Národná obroda
- Type: Daily newspaper
- Format: Broadsheet
- Founded: 1990
- Language: Slovak
- Ceased publication: 31 May 2015
- Headquarters: Bratislava
- Country: Slovakia
- ISSN: 1335-4671
- OCLC number: 233144476

= Národná obroda =

Daily newspaper in Slovakia (1990–2015)

Národná obroda (National Revival) was a daily newspaper published in Bratislava, Slovakia, between 1990 and 2005.

==History and profile==
Národná obroda was established through the initiative of the Slovak government in 1990. The paper had its headquarters in Bratislava. It became a respected daily with accurate and in-depth commentaries after its publication. The paper was published in broadsheet format.

Tatiana Repkova served as the publisher and editor-in-chief of the paper. On 15 November 1996, she was removed from both posts. Some of the journalists also left the paper in protest over her dismissal. During this period, the paper's owner was an export company, the VSZ steel mill.
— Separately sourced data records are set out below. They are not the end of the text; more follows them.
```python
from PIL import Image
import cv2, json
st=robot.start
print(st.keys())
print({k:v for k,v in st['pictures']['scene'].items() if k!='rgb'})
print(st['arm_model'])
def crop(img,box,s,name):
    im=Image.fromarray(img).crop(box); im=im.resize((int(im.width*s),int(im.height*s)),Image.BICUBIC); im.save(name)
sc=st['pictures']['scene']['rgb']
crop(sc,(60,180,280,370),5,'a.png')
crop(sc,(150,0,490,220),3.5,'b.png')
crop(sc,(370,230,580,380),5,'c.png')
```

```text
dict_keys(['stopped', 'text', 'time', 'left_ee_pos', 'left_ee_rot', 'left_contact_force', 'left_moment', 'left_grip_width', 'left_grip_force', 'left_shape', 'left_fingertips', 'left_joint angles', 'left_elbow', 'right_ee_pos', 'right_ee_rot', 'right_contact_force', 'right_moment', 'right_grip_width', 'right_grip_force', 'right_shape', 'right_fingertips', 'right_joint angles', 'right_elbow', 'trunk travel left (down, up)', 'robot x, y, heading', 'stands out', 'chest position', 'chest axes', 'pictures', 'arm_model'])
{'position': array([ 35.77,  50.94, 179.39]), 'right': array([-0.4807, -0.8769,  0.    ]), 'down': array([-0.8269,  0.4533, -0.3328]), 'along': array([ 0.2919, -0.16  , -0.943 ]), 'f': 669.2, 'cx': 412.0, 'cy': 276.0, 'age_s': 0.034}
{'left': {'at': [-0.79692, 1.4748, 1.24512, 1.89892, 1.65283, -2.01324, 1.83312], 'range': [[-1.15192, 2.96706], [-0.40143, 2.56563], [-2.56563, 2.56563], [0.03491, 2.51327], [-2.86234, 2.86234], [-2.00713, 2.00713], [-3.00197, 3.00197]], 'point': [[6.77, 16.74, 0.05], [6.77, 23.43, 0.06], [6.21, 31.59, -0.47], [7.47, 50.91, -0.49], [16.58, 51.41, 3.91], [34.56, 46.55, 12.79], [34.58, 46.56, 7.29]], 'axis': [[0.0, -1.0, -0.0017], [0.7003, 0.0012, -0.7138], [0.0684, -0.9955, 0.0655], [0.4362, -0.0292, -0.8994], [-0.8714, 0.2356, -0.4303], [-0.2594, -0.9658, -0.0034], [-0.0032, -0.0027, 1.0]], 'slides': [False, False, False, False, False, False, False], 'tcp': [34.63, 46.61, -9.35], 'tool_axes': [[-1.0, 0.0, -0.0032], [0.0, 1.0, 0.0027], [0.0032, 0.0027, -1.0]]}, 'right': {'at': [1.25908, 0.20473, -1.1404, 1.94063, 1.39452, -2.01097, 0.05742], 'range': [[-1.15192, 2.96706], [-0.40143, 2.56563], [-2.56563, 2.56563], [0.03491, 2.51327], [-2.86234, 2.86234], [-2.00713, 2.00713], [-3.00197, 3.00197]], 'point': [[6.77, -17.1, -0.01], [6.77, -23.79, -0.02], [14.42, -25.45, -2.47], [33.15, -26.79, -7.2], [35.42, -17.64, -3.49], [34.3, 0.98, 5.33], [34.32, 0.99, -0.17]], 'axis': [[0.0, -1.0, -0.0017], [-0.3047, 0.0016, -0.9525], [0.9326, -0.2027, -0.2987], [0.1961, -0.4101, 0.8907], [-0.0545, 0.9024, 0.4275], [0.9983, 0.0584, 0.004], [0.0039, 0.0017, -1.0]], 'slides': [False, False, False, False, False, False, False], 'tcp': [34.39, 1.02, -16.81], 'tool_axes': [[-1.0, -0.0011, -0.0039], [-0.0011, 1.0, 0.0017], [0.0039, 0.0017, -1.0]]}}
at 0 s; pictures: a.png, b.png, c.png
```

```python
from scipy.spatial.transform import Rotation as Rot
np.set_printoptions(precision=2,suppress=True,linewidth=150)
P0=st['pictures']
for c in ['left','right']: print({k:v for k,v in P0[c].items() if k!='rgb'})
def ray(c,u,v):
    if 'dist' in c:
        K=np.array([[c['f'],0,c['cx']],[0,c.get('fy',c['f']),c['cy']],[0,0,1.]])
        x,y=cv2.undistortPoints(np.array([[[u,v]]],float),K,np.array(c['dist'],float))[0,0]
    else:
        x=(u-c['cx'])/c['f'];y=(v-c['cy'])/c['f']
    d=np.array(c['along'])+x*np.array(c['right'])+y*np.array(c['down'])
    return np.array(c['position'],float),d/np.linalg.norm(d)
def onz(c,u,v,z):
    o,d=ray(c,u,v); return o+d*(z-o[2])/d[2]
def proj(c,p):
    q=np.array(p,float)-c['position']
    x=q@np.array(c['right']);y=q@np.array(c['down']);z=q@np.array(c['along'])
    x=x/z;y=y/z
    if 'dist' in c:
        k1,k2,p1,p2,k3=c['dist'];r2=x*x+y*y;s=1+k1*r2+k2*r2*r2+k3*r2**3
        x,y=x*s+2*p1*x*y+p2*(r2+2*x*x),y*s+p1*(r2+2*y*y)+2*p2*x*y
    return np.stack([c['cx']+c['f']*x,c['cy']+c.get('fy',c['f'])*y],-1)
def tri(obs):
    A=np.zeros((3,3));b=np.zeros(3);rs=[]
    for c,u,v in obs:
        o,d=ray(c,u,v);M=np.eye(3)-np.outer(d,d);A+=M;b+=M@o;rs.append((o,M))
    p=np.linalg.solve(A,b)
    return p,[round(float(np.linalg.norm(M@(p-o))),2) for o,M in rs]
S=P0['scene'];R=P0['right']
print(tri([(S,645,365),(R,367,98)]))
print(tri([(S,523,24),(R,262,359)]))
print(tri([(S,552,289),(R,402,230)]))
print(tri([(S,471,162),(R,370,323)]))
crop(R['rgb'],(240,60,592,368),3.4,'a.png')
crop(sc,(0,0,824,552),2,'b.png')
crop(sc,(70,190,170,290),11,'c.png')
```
In Spring 1999, Národná obroda was acquired by the NO Publishing company. Following its restructuring, the paper had about 130,000 readers in August 1999. The frequency of the paper was also changed. It was published seven days per week until October 1999, when it began to be published daily except Sundays.

In the early 2000s, Národná obroda was close to the Alliance of the New Citizen party. The paper had a centrist leaning. In 2003, it was among the top ten dailies in the country and had a circulation of 18,000 copies. The publisher was the Výhra company during this period.

Národná obroda ceased publication on 31 May 2005.